Мать-настоятельница ласково сказала, что ее имя, Елизавета, означает "Дом Божий", и подарила ей на память образок, на котором было написано четверостишие:
"Благословенное имя твое строго в тайне хранилось,
Но знаменьем великого дня разрешенье явилось.
Знай, дитя, что в тебе - горняя эта Обитель,
Где живет Бог-Любовь, Бог-Спаситель".
Неважно, что монахиня воспользовалась народным, а не научным толкованием, неважно, что так бывало с тысячей других детей в подобных ситуациях. Для этой девочки это прозвучало потрячающим откровением: "Дом Божий"! Это же значит, что Сам Бог в ней живет! Через всю жизнь Елизавета пронесла это твердое убеждение: "Во мне живет Он!"
Вся остальная ее жизнь вместилась в это первое Причастие, и удивляться нам больше нечему: ни тому, что в четырнадцать лет Елизавета посвятила Господу свою невинность, ни тому, что слово "кармель" (где ей открылась тайна) постоянно звучало в ее душе. Во всяком случае, юность ее отмечена печатью рано развившейся духовности. И надо подчеркнуть еще одно ее качество, отнюдь не второстепенное: любовь к музыке и танцам. Мать хотела сделать из нее знаменитую пианистку: к восьми годам Елизавета уже чудесно играла, в одиннадцать лет получила диплом, а в тринадцать - первую премию Дижонской консерватории. Она безумно любила Шопена. Но даже это чувство было той любовью, что жила в ней и вела ее.
Социальное положение (она была дочерью чиновника) почти обязывало ее часто посещать маленькие балы и музыкальные утренники, да и мать это поощряла, пытаясь таким образом отвлечь дочь от монашеских намерений. Но всякому, кто видел ее в то время, хотелось сказать: "Елизавета - не здесь". А самые проницательные добавляли: "Она видит Бога". Один юноша, с которым они долгое время общались - у них были общие интересы,- говорил потом своим друзьям: "Знаете, она совсем не такая, как другие".
Есть одна очень важная запись о ее тогдашнем положении, оставленная другом их семьи: "Елизавета как бы пронизывала насквозь своим взглядом, но без любопытства, тщеславия, без властности - было в этом что-то сверхъестественное". "Пронизывать взглядом без любопытства, без тщеславия, без властности" -- очень точное описание того, что мы называем чудом христианской зрелости.
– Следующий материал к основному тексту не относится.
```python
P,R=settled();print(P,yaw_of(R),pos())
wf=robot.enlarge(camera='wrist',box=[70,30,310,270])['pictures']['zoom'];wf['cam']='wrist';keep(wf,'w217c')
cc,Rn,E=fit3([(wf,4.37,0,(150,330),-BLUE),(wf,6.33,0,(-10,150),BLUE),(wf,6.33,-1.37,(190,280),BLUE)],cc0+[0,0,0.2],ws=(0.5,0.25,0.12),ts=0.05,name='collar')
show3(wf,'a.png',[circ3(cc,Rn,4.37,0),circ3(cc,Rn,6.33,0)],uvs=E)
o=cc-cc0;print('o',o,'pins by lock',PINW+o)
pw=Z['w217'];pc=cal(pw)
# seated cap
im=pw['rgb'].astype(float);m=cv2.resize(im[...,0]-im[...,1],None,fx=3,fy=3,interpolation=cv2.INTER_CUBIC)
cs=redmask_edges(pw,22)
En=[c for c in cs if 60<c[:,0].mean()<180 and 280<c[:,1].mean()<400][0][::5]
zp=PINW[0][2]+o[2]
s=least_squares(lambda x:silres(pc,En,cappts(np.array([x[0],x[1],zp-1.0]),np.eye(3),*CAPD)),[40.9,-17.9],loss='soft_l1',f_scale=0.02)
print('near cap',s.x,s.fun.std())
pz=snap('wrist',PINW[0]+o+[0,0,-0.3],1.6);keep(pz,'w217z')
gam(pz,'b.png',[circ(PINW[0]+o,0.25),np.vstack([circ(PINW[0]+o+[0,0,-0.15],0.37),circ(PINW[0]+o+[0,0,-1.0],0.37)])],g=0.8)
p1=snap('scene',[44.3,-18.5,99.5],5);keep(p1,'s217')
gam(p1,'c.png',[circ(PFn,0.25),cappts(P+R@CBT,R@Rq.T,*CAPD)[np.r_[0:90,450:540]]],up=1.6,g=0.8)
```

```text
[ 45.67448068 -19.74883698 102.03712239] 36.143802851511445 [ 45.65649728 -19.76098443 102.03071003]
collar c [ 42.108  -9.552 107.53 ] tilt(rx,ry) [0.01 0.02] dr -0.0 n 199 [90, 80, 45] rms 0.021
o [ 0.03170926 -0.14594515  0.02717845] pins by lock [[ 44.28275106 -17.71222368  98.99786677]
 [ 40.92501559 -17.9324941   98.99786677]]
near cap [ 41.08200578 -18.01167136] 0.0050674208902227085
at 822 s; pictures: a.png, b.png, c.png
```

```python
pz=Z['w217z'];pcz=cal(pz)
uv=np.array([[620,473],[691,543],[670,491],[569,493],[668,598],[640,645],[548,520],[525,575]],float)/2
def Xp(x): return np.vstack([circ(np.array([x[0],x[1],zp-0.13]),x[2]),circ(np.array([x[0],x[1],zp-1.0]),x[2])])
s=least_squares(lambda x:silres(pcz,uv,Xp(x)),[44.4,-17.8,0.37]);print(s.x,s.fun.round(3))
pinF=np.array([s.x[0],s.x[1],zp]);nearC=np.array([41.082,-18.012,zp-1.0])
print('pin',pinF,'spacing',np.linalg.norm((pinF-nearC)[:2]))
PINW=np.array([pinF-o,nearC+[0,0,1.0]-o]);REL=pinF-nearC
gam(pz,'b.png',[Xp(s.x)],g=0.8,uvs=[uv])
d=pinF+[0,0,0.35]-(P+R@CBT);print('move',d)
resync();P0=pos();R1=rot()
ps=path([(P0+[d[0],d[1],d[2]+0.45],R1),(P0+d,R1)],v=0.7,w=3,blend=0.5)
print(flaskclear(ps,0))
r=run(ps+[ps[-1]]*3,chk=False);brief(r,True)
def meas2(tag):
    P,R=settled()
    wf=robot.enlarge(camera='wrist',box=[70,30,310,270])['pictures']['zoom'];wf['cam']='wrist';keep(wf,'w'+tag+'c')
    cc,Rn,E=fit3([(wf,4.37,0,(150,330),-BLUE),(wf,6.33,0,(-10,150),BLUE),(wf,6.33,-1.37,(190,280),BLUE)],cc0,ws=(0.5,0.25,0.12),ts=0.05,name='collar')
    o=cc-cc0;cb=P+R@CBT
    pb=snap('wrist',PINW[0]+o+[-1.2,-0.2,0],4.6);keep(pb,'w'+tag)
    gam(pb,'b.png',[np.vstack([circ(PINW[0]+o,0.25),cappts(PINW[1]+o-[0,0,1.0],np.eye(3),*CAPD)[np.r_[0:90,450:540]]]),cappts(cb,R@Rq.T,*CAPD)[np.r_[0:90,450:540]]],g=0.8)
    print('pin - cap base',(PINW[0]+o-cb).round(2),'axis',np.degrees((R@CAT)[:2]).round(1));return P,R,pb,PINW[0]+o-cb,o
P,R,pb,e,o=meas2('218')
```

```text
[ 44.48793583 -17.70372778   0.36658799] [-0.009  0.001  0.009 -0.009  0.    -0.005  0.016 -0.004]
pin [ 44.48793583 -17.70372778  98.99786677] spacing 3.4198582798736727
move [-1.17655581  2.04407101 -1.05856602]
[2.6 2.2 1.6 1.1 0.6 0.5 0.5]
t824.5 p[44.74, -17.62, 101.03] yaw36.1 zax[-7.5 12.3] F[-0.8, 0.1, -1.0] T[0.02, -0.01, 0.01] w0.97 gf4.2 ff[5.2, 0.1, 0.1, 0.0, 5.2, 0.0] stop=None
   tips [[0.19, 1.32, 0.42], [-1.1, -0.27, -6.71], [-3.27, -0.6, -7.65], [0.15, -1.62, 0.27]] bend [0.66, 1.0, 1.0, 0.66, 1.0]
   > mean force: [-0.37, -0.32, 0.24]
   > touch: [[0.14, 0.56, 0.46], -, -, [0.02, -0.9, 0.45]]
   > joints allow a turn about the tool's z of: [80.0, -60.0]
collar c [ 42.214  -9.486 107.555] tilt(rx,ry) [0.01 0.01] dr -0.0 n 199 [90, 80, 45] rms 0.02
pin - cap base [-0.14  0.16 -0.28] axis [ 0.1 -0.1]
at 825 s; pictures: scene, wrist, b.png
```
Елизавета, в свою очередь, откроет потом своей настоятельнице главную тайну этой зрелости. "Светские сборища... привлекали меня тогда по неразумию сердца моего.., но в восемнадцать лет все кончилось: я целиком принадлежу Богу. Случалось, что посреди мирских увеселений меня вдруг будто схватывал мой Водитель и мысль о завтрашнем причастии - да так сильно, что я становилась как бы бесчувственной, как бы отстраненной от всего вокруг".